Warganet lain menyoroti bahwa teknologi pengolahan sampah di luar negeri jauh lebih maju, mulai dari pengolahan organik menjadi pupuk, plastik menjadi bahan daur ulang, hingga logam yang dimanfaatkan kembali.

“Harusnya ada pabrik atau mesin penyortir sampah antara organik dan anorganik, sehingga bisa diolah lagi jadi bahan baku daur ulang,” tulis komentar lainnya.

Sejarah Panjang Bantar Gebang

Bantar Gebang bukanlah persoalan baru. Tempat pembuangan akhir ini mulai beroperasi sejak 1989, menggantikan TPA di Cililitan, Jakarta Timur, yang tak mampu lagi menampung sampah ibu kota.

Awalnya, Bantar Gebang direncanakan menjadi lokasi modern dengan konsep sanitary landfill, yakni penimbunan sampah dengan sistem lapisan tanah agar tidak menimbulkan pencemaran.

Namun, dalam praktiknya, pengelolaan kerap jauh dari ideal. Laju pertumbuhan penduduk Jakarta dan sekitarnya membuat volume sampah melonjak drastis.

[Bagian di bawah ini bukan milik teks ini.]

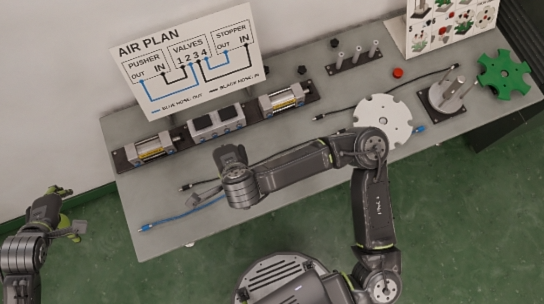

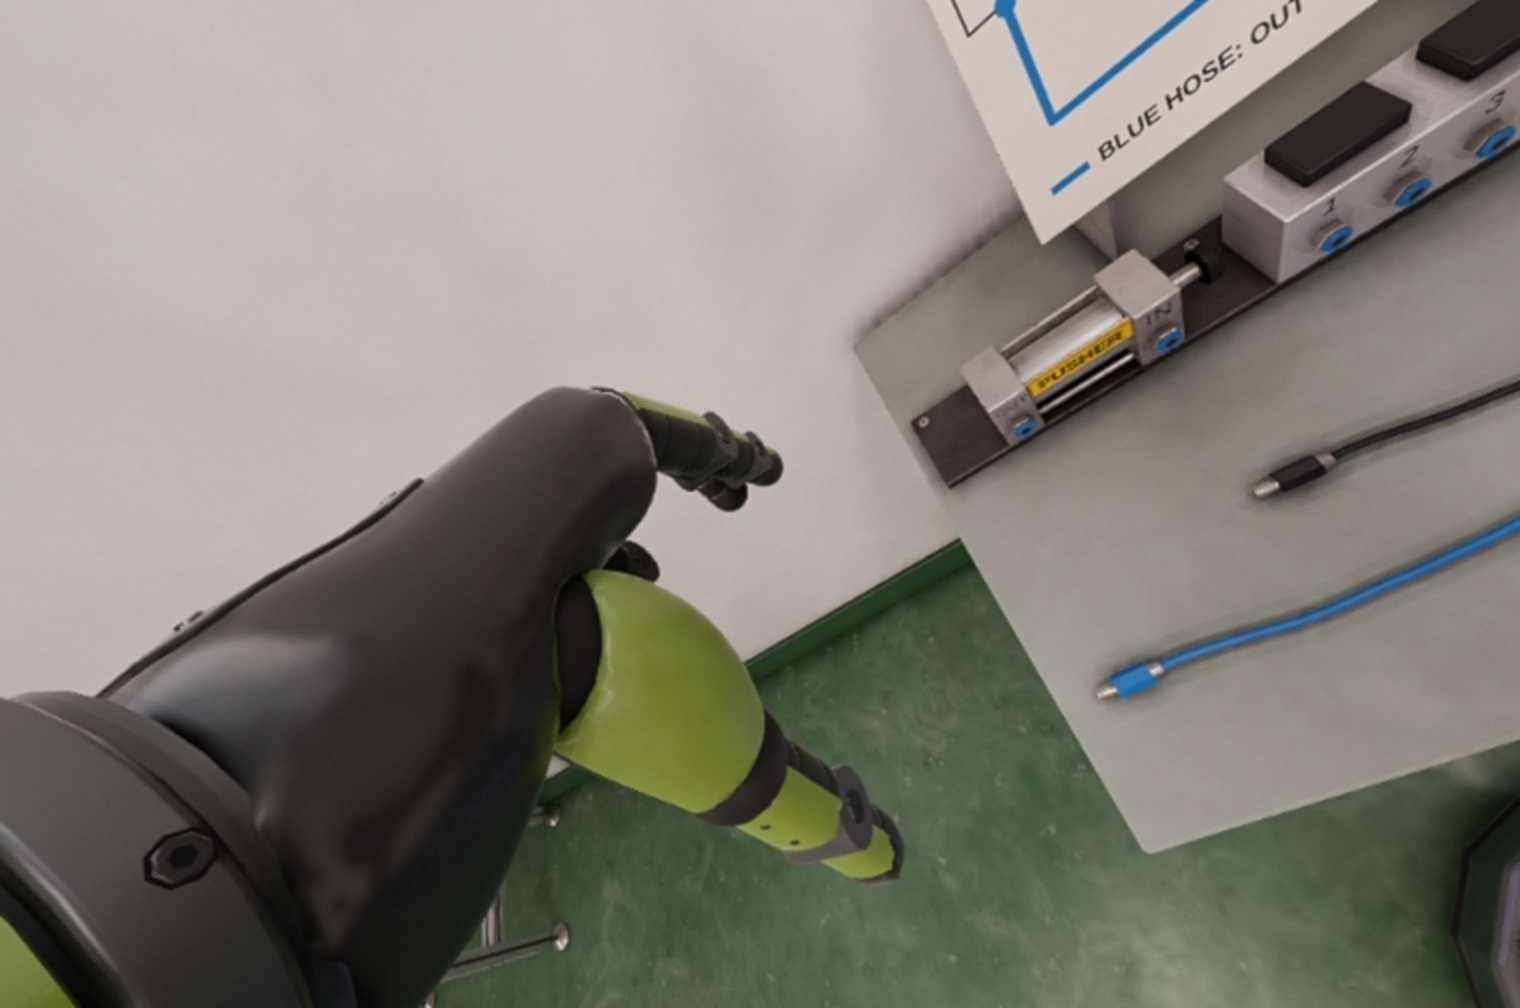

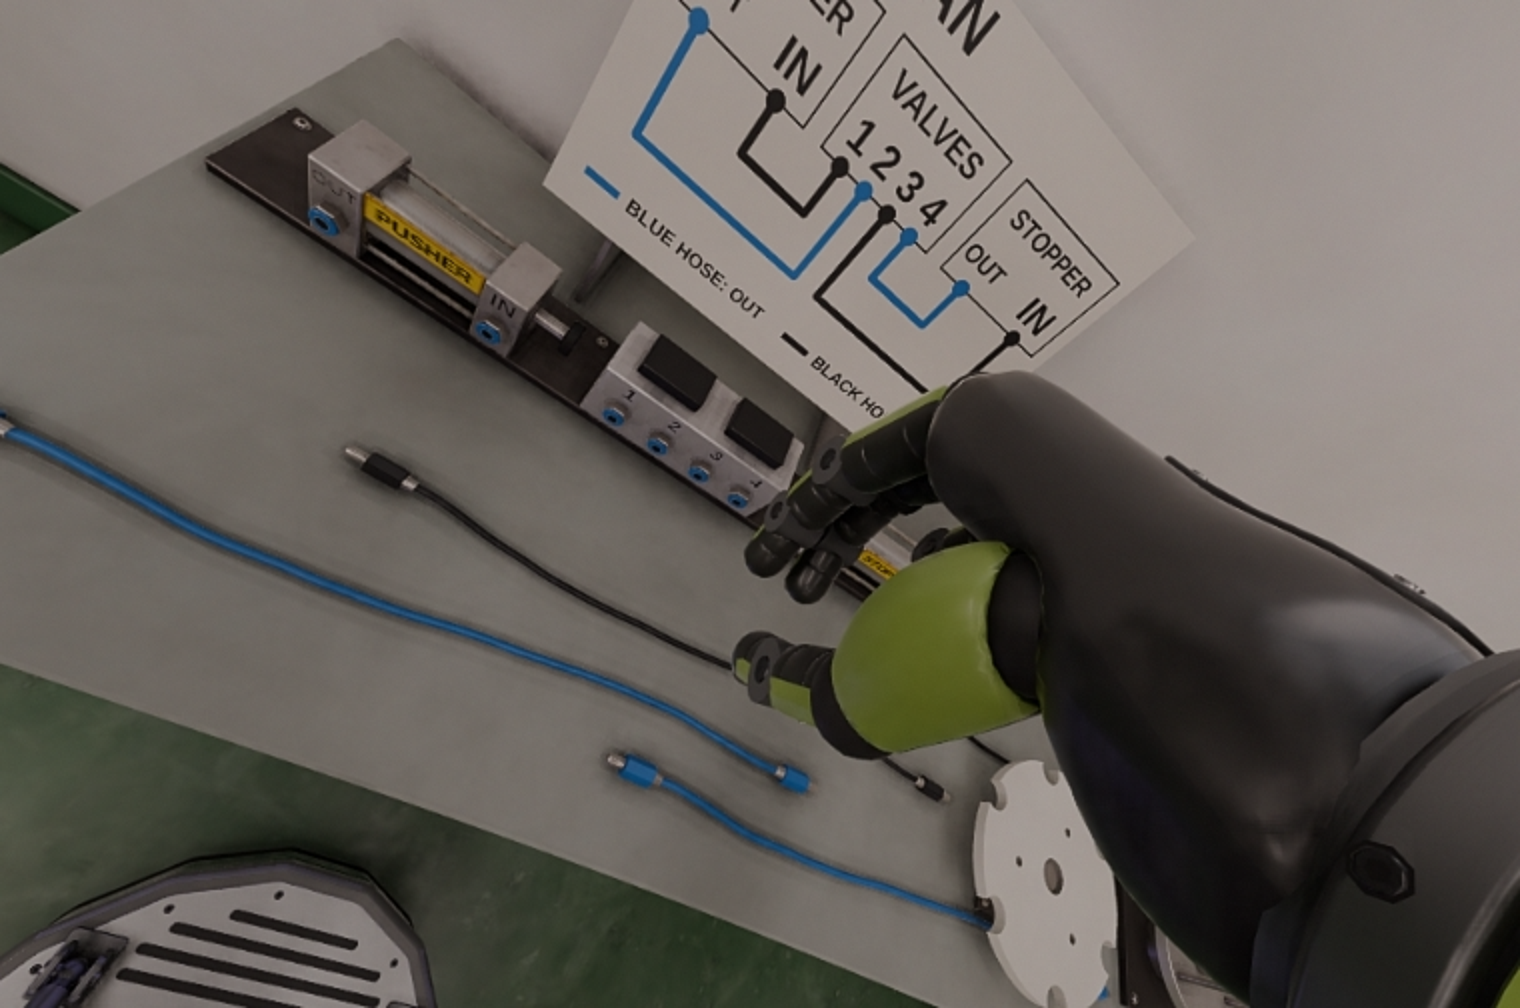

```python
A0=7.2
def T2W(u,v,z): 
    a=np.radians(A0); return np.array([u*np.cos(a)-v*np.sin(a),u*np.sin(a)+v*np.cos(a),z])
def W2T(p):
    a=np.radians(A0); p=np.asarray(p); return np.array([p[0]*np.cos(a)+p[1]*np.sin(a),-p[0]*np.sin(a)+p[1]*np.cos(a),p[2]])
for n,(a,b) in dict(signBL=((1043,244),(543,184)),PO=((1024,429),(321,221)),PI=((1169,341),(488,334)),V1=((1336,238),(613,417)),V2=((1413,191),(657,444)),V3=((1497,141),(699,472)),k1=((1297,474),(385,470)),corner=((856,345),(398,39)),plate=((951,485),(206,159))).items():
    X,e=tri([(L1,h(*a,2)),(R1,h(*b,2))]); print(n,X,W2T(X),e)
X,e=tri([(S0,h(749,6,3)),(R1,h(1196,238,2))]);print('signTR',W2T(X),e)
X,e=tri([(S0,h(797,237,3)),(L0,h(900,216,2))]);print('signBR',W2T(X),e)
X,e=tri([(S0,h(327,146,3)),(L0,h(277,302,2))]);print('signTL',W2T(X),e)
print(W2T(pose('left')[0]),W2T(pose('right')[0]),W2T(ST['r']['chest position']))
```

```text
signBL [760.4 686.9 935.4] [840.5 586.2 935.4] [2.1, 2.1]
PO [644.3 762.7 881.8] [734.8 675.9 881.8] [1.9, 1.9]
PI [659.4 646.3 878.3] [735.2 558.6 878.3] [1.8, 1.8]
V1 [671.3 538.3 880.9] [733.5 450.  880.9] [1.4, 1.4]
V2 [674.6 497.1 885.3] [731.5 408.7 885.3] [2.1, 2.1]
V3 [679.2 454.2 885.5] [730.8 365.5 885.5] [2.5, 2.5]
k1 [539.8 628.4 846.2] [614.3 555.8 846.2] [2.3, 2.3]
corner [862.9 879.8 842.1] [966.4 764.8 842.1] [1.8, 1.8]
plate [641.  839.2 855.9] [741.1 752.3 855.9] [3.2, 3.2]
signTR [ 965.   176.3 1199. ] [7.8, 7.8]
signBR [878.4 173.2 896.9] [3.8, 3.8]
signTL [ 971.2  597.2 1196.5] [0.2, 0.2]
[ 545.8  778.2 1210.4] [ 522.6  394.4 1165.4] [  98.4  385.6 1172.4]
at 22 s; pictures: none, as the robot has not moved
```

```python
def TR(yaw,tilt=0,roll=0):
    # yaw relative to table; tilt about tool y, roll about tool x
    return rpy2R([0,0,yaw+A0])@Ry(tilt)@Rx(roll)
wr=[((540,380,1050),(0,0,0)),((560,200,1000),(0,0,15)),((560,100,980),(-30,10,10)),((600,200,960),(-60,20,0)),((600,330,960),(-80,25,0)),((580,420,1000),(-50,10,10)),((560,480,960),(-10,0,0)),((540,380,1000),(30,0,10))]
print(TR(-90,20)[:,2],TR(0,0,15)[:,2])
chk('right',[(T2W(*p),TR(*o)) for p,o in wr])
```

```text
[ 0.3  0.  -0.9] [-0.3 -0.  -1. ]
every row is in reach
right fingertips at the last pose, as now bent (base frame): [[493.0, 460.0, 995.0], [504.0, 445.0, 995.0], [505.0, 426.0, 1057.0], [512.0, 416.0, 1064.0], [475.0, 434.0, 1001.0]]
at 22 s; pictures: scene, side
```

Setiap hari, diperkirakan lebih dari 7.000 ton sampah dikirim ke Bantar Gebang. Akibatnya, lahan seluas lebih dari 100 hektare itu berubah menjadi gunungan sampah raksasa.

Berbagai proyek penanganan telah dicoba, mulai dari kerjasama dengan pihak asing, rencana pembangunan insinerator, hingga program bank sampah di masyarakat. Tetapi, hingga kini, Bantar Gebang masih menjadi simbol problematika tata kelola sampah di Indonesia.

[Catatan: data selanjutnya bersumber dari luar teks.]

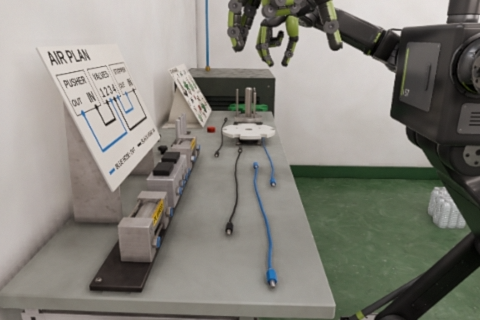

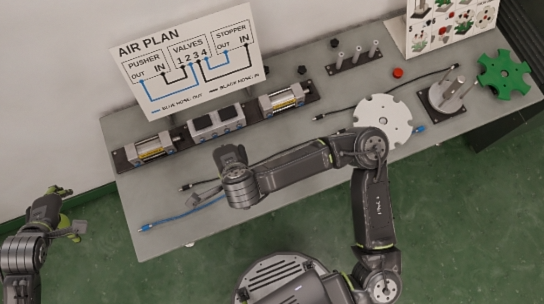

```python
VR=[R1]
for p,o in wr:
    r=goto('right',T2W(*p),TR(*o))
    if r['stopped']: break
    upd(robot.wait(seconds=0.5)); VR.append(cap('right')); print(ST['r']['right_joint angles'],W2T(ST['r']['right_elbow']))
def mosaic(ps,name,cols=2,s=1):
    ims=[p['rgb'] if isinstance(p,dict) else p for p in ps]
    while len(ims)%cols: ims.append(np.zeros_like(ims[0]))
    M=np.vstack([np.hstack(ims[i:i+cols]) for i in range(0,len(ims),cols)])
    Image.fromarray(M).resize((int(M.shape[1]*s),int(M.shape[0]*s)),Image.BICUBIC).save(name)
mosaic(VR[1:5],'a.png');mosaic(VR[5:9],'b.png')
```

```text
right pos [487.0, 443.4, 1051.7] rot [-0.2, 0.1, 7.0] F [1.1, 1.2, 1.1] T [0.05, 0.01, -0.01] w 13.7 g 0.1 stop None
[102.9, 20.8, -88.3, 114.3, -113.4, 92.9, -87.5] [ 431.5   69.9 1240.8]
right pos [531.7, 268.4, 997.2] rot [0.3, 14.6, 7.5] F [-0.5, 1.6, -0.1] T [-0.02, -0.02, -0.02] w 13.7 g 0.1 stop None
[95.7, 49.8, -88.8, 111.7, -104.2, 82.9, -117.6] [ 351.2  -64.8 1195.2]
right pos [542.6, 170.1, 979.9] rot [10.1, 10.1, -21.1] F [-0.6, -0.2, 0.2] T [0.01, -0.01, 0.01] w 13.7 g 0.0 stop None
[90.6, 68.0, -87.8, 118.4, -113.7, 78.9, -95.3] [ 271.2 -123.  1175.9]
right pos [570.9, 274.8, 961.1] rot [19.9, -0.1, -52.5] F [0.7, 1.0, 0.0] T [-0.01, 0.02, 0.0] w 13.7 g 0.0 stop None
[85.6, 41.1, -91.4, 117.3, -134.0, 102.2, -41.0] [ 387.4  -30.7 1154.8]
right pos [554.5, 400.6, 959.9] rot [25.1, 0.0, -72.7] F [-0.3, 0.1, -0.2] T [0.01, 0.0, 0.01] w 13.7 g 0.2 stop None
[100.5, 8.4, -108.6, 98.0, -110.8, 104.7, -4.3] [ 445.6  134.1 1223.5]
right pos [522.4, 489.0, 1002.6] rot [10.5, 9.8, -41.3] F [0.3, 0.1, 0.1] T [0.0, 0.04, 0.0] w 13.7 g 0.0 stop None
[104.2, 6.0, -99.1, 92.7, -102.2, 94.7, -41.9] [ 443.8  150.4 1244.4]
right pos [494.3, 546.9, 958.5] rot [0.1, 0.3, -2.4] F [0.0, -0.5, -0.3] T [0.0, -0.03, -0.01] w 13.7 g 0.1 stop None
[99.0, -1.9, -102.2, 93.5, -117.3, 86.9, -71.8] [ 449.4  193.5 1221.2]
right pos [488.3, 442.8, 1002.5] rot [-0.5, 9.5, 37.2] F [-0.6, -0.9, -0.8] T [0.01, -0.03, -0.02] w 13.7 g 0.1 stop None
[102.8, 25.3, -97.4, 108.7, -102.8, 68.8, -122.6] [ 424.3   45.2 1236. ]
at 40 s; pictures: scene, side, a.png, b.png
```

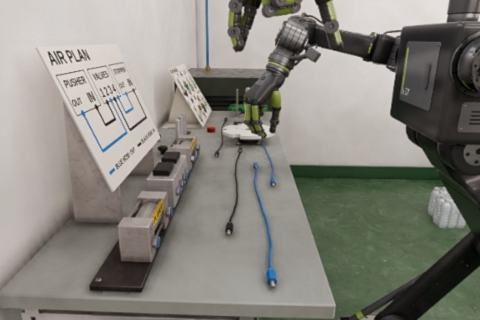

Jalan Panjang Mencari Solusi

Gunungan sampah setinggi gedung 16 lantai ini menjadi pengingat bahwa persoalan sampah tidak bisa lagi ditunda. Selain mengancam lingkungan dan kesehatan warga sekitar, Bantar Gebang juga menunjukkan betapa kompleksnya tata kelola sampah perkotaan.

Jika rencana konversi sampah menjadi energi benar-benar diwujudkan, maka Bantar Gebang bisa berubah dari simbol masalah menjadi pusat solusi.

Namun, tanpa sistem penyortiran yang jelas dan komitmen jangka panjang, persoalan sampah hanya akan bergeser tanpa pernah benar-benar terselesaikan.

Timeline Sejarah Bantar Gebang

1986–1989

Pemerintah DKI Jakarta mencari lokasi baru untuk pembuangan sampah karena TPA Cililitan, Jakarta Timur, sudah penuh. Bantar Gebang, Bekasi, dipilih sebagai lokasi alternatif.

1989

TPA Bantar Gebang resmi dibuka dan mulai menerima sampah dari Jakarta. Konsep awalnya menggunakan sistem sanitary landfill (penimbunan dengan lapisan tanah).

1990-an

Volume sampah terus meningkat seiring pertumbuhan penduduk Jakarta. TPA Bantar Gebang menerima lebih dari 3.000 ton sampah per hari. Mulai muncul keluhan warga sekitar akibat bau menyengat, pencemaran air tanah, dan masalah kesehatan.

2000-an

Pemerintah DKI beberapa kali menggulirkan proyek modernisasi, termasuk rencana pembangunan insinerator (pembangkit listrik tenaga sampah). Namun, sebagian besar terhambat masalah pendanaan, perizinan, dan penolakan warga.

2010

DKI Jakarta dan Pemerintah Kota Bekasi sering bersitegang karena Bantar Gebang dianggap membebani wilayah Bekasi. Pemerintah pusat mulai ikut campur untuk mencari solusi.

2015

Mulai diperkenalkan program bank sampah di tingkat masyarakat, dengan tujuan mengurangi beban Bantar Gebang. Namun, volume sampah yang masuk tetap tinggi.

2019

Pemerintah membangun fasilitas pengolahan sampah dengan teknologi Refuse Derived Fuel (RDF) di Bantar Gebang. Teknologi ini memungkinkan sampah diolah menjadi bahan bakar alternatif untuk industri semen.

2020–2022

Masalah kapasitas semakin mendesak. Bantar Gebang diperkirakan hanya memiliki umur pakai beberapa tahun lagi karena tumpukan sampah semakin menjulang.

2025

Kondisi Bantar Gebang kembali jadi perhatian publik setelah Menteri Zulkifli Hasan menyebut tumpukan sampahnya sudah setara gedung 16 lantai.

Pemerintah berencana mempercepat pembangunan fasilitas konversi sampah menjadi energi dengan menunggu Instruksi Presiden.